My biggest concern has been the possibility of Kate’s getting the virus. By now, it looks like she has escaped. The biggest and best surprise is that she had four or five outstanding days while we were restricted to our apartment. Not surprisingly, much of that involved music. In addition, however, she has been talking more. That has been especially noticeable with two of her caregivers. One of those is our primary caregiver with whom she feels quite comfortable.

On Sunday, one of our weekend caregivers took an extended amount of time to go through one of Sarah’s family photobooks with her. Kate didn’t seem to notice the photos, but the caregiver told her about the information explaining them. Kate not only took an interest, but she also began to talk to the caregiver. The next thing I knew they were having a semblance of a normal conversation. It wasn’t completely normal because much of what Kate said was impossible to understand. This was especially striking to me because Kate has never shown any special connection or feeling for either of our weekend caregivers.

The story doesn’t end there. When it was time for dinner the conversation ended. Kate took the caregiver’s hand and kissed it. Then after getting Kate into bed, the caregiver told her goodbye. I said, “Wasn’t it nice to have Malia with us today?” Kate looked up at her and said, “Thank you.”

Last night, we had a wonderful time together. Like any other night, we watched YouTube music videos, but there was a difference. Kate has never been as enthusiastic about symphonic music as I have, but last night I played Dvorak’s Symphony No. 9 and Tchaikovsky’s Symphony No. 5 back-to-back. She loved both works, and I was thrilled.

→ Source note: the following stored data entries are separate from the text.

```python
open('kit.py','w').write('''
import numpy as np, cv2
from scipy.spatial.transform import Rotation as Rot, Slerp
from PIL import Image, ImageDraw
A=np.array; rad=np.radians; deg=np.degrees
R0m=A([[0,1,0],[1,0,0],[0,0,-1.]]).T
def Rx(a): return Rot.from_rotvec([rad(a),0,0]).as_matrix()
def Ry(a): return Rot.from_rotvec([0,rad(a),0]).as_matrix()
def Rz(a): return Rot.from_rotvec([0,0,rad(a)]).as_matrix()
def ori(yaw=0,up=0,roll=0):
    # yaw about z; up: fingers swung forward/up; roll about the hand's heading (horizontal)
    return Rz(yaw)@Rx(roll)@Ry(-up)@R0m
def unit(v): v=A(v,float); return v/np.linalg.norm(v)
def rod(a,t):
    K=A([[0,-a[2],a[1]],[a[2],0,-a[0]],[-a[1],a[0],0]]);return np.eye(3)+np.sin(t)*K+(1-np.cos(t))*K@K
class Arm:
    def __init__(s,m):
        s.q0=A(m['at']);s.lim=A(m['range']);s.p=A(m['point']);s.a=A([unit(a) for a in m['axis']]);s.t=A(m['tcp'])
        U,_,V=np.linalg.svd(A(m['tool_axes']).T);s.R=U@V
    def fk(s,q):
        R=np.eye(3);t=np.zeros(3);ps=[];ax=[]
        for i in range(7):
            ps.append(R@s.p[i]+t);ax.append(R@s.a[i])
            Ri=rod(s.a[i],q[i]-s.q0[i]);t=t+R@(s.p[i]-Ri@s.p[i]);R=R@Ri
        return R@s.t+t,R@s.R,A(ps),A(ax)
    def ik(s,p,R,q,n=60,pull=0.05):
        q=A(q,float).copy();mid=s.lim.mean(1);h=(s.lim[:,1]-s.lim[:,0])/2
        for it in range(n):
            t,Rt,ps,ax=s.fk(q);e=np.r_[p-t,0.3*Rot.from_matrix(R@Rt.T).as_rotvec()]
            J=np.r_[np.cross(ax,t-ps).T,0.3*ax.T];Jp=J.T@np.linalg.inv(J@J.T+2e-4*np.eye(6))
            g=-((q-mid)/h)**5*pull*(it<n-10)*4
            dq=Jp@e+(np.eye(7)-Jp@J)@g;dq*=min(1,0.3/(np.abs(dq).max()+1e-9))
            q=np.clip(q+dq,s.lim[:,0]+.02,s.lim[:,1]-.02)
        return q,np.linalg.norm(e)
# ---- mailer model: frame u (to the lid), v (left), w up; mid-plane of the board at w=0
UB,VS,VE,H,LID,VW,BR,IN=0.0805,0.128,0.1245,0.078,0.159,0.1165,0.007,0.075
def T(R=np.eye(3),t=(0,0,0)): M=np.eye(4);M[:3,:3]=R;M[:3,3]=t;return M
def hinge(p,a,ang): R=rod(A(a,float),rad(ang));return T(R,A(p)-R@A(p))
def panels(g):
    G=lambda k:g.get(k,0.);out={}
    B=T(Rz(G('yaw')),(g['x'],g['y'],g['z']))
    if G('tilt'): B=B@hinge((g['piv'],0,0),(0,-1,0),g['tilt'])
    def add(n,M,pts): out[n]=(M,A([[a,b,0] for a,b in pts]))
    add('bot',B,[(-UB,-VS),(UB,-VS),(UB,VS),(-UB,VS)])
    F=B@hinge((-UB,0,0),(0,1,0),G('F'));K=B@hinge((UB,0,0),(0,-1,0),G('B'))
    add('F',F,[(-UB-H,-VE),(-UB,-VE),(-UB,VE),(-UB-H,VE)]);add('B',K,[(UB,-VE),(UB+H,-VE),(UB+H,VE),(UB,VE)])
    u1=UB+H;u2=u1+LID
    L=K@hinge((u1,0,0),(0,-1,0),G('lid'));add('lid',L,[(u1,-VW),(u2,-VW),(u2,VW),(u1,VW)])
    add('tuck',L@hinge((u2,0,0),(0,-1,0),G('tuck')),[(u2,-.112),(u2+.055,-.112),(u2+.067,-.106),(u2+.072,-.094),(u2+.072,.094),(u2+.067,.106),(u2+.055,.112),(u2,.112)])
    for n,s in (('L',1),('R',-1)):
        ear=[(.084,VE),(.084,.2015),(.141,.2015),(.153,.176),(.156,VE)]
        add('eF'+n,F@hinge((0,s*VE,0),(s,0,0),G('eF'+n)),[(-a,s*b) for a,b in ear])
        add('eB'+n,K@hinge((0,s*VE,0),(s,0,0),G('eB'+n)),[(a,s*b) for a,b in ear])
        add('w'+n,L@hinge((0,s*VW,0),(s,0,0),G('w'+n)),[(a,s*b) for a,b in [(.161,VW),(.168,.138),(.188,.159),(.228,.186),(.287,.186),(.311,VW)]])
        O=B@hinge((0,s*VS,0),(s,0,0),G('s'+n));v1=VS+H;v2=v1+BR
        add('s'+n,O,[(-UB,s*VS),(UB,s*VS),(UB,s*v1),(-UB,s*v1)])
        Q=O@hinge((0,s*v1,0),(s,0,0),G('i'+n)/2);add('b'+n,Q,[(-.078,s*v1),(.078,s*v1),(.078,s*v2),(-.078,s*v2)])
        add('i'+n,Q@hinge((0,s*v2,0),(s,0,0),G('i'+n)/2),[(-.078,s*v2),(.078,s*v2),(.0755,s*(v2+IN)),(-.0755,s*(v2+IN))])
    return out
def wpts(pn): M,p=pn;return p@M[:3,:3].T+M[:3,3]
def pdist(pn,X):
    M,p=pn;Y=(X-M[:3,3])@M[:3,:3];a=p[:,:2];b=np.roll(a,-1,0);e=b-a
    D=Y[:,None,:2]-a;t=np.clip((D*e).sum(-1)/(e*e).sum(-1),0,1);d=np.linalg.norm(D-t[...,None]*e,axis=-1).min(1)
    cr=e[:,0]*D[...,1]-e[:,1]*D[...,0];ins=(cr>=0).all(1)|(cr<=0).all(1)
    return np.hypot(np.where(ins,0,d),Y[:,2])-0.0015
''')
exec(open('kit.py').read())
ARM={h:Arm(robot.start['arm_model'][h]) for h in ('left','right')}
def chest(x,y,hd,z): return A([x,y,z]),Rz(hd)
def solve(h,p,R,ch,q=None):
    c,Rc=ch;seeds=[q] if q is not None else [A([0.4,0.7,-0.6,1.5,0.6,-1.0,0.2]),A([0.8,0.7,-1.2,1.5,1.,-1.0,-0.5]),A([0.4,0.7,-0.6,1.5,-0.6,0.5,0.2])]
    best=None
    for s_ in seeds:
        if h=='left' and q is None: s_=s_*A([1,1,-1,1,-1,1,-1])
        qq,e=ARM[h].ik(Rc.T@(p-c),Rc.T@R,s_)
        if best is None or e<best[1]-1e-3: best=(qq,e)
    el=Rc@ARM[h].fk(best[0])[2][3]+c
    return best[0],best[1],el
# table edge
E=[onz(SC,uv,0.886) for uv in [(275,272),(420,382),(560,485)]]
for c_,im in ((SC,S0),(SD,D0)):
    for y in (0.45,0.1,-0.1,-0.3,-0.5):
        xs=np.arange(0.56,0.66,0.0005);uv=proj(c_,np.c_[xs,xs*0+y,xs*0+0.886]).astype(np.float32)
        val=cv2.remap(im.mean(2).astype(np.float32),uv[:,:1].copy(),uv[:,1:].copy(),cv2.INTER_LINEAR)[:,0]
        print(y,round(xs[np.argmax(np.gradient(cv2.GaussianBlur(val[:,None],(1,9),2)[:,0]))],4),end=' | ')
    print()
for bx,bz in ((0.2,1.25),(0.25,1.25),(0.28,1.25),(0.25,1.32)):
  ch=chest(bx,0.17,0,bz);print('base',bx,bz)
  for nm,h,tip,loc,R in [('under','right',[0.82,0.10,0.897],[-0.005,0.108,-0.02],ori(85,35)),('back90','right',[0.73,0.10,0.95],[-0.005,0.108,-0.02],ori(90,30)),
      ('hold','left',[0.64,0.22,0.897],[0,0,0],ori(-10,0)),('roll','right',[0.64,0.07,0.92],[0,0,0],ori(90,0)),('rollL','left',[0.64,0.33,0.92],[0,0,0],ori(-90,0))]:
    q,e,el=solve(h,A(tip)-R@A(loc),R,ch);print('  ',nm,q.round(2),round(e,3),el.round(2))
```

As the music played, I did two things that I believe facilitated her response. First, I explained what was happening as the orchestra moved from one movement to another. For example, at the last portion of both symphonies, I let her know that the music was going through a buildup to the grand finale when the tempo would increase and the music would be much louder. Second, in several portions of the music, I emphasized the rhythm by audibly saying things like “bump da da bump da da bump, bump, bump.” At the same time, I held her hand and moved her arm back and forth. She was fully engaged and laughing. I hope we’ll be able to repeat our performance again soon.

Thus, I am coming to the end of our quarantine with a good feeling that Kate appears to have missed Covid, and she has had an extraordinary series of moments that have been very special to both of us. Life is good, and I am grateful.

A Brief Update

Once again, I find that I am behind on another blog post. On top of my usual excuses is that I’ve had computer problems that were finally solved yesterday. During the past two weeks, my computer wouldn’t connect to our Wi-Fi network or any other one. In the meantime, I’ve been occupied with Kate (many good moments) and other personal issues like an infection in one of my toes and pain on the right side of my other foot. Those involved several doctor’s visits that have solved most of the problems.

The best news is that Kate’s improvement has continued over the past few months. That has given us more quality time together which has boosted my spirits greatly. I’ve been particularly pleased that our evenings are once again very special times. Our love for each other is more consistently evident now than in quite a long time.

I continue to be pleased with our new primary caregiver (8 hours daily from Monday through Friday). I feel less stressed now than I did a few months ago, and my blood pressure is staying at normal levels. Prior to replacing the previous primary caregiver, my blood pressure was bouncing periodically to higher levels than those to which I had been accustomed.

I feel the need to stress again that I don’t mean that her Alzheimer’s is any better than before, only that she is more comfortable and at ease, than she had been since her hospitalization with Covid almost two years ago in November 2020. That, our move a few months later, and then a stroke were all significant events that brought about dramatic changes in our lives. It hasn’t been easy. Some of those changes have been permanent, for example, Kate now requires total care with all her ADLs (activities of daily living). Our world is much smaller now; however, we continued to enjoy life and each other. And I am grateful.